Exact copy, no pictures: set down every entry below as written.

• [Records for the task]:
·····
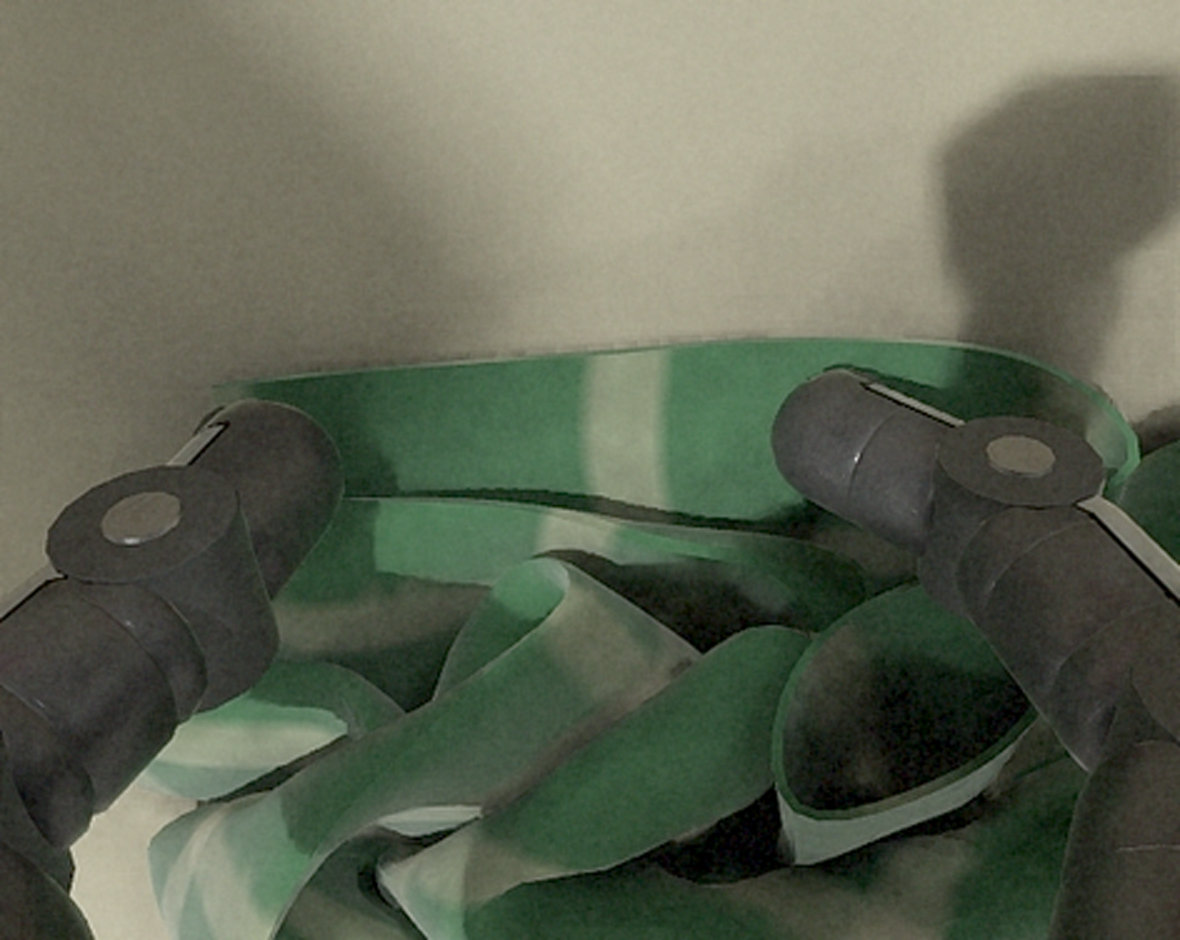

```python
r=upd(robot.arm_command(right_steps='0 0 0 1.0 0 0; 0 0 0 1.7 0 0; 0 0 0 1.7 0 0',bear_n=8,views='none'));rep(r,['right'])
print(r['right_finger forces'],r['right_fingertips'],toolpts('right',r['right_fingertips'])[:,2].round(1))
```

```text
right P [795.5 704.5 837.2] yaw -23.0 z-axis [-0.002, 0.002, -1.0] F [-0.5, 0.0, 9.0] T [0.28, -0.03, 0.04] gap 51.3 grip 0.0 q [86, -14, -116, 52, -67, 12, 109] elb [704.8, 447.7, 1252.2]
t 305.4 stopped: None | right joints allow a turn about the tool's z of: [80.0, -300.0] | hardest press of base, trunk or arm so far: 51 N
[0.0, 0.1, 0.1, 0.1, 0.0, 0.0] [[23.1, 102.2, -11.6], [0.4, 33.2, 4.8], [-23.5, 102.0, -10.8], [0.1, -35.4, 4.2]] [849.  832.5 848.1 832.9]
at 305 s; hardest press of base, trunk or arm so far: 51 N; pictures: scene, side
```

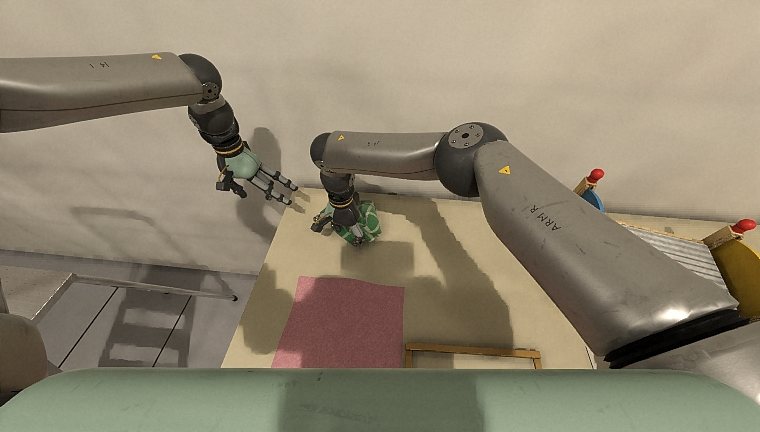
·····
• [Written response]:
```python
r=upd(robot.arm_command(right_steps='0 0 0 1.0 0 0; 0 0 0 1.7 0 0; 0 0 0 1.7 0 0',bear_n=8,views='none'));rep(r,['right'])
print(r['right_finger forces'],r['right_fingertips'],toolpts('right',r['right_fingertips'])[:,2].round(1))
```

```text
right P [795.5 704.5 837.2] yaw -23.0 z-axis [-0.002, 0.002, -1.0] F [-0.5, 0.0, 9.0] T [0.28, -0.03, 0.04] gap 51.3 grip 0.0 q [86, -14, -116, 52, -67, 12, 109] elb [704.8, 447.7, 1252.2]
t 305.4 stopped: None | right joints allow a turn about the tool's z of: [80.0, -300.0] | hardest press of base, trunk or arm so far: 51 N
[0.0, 0.1, 0.1, 0.1, 0.0, 0.0] [[23.1, 102.2, -11.6], [0.4, 33.2, 4.8], [-23.5, 102.0, -10.8], [0.1, -35.4, 4.2]] [849.  832.5 848.1 832.9]
at 305 s; hardest press of base, trunk or arm so far: 51 N; pictures: scene, side
```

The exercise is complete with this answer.